La lettura delle beatitudini ci fa pensare ad uno stato di felicità
raggiungibile solo in un mondo futuro? Povertà, fame, pianto sono realtà
da vivere ringraziando, sentendosi beati, perchè è attraversando queste
situazioni di vita che troveremo in cielo una grande ricompensa?

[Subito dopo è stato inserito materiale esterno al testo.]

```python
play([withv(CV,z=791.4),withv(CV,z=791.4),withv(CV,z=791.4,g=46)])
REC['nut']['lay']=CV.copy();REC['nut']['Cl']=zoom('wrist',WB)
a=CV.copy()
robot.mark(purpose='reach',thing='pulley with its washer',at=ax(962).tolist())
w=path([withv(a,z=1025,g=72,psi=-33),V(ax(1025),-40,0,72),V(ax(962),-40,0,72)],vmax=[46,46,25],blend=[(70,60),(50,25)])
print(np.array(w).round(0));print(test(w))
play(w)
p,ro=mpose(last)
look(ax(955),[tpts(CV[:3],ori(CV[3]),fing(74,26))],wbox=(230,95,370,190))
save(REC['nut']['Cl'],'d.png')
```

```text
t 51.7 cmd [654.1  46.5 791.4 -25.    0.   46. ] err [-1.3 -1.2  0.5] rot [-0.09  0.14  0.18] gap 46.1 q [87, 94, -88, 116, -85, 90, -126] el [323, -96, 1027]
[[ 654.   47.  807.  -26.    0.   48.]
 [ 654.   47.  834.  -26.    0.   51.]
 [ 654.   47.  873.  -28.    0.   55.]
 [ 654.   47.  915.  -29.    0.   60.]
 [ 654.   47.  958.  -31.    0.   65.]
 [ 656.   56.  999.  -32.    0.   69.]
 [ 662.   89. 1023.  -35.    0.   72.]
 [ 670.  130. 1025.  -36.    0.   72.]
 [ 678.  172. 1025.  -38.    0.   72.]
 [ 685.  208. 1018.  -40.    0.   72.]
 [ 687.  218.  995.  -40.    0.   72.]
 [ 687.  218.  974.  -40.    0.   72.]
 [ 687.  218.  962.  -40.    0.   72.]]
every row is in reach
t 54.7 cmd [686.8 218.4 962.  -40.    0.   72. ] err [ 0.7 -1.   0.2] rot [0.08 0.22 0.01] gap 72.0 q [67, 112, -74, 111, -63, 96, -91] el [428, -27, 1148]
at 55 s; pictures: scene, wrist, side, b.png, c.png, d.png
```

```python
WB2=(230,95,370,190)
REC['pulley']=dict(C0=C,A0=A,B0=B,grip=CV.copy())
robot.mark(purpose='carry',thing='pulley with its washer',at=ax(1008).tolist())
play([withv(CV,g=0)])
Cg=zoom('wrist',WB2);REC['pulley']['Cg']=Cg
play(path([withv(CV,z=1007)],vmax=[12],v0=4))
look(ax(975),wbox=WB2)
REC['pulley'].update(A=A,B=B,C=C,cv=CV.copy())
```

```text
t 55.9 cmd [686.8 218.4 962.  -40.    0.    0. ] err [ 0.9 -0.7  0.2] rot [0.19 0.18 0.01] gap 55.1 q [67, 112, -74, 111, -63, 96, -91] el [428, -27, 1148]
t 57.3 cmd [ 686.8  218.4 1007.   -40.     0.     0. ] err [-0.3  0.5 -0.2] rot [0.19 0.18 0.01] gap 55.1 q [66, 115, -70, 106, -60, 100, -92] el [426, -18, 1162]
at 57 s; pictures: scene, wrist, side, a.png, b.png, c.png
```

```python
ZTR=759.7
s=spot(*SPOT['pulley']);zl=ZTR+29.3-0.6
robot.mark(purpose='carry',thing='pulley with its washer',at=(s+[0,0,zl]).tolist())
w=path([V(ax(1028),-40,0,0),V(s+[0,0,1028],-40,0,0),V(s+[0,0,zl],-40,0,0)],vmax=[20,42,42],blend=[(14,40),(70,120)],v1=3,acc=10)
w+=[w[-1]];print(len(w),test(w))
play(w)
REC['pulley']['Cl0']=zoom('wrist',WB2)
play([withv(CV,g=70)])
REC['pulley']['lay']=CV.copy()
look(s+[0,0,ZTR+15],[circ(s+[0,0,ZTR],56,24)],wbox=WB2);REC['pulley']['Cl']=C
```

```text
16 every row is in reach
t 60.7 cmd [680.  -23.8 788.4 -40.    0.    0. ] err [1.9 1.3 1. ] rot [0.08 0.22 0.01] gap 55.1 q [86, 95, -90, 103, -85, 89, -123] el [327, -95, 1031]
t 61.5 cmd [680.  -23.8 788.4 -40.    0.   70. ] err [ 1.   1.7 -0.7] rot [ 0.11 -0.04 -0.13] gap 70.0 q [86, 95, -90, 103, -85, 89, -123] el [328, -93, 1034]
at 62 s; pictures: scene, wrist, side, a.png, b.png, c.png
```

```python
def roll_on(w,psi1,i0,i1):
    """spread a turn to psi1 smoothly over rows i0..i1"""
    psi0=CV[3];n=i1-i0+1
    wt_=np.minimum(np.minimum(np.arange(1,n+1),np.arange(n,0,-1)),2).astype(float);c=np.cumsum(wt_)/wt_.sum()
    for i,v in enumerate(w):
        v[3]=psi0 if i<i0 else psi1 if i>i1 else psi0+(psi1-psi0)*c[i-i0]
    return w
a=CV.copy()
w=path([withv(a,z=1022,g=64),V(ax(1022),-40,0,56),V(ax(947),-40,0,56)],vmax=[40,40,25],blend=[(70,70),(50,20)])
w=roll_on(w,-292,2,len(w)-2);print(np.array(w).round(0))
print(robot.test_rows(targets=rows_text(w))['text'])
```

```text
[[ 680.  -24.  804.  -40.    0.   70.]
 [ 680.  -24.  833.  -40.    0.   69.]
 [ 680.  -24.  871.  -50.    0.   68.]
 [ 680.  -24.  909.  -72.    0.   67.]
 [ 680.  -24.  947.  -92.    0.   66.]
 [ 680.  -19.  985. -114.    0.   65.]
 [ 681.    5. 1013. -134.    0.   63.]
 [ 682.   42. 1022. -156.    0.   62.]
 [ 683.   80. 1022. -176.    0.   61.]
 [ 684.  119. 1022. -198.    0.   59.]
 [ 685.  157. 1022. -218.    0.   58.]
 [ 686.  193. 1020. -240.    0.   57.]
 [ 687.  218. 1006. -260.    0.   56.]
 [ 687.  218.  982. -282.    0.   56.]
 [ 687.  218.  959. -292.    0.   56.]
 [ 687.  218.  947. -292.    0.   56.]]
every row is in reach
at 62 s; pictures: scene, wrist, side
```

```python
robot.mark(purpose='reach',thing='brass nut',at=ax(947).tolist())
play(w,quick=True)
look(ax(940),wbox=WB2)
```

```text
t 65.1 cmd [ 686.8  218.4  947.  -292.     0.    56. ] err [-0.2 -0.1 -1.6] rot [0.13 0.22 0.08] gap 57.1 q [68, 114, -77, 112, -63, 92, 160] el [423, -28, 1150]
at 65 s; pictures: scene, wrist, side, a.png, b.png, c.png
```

Soffrire oggi, per gioire domani. Una vita spezzata. Per me la vita è
una linea continua, non so dove si fermerà, ma del resto questo è il
mistero che la mia fede ha deciso di accettare. La mia natura umana può
gestire solo l'oggi: è in questo che devo trovare la mia felicità, una
situazione che mi fa star bene, che dà senso alle mie giornate e alle
mie attese ... la felicità cui tendo non si oppone alla povertà e al
dolore, ma non li vivo come "beatitudine", ma come situazioni che
rientrano nelle possibilità del mio vivere. La parola "sacrificio" sta
scomparendo nella nuova teologia. Non c'è più il sacrificio della messa,
ma la gioia della partecipazione a un momento di comunione. Ed è un
punto di arrivo molto importante e non facile. Ciascuno di noi tende a
proteggere un nucleo più intimo di pensieri profondi, di convinzioni e
di speranze che fatica a mettere in comune; ci mettiamo in gioco poco,
ci ritraiamo molto spesso. Io credo che la felicità la troviamo invece
quando scopriamo che la nostra umanità è tale perchè è dentro
all'umanità dell'altro. Gesù nelle beatitudini non si rivolge infatti
all'individuo, ma alla società. E' la comunità che deve farsi carico di
situazioni di povertà e sofferenza. Così si realizza la giustizia e, nel
legame con il mondo, anche il "nostro diritto ad essere felici".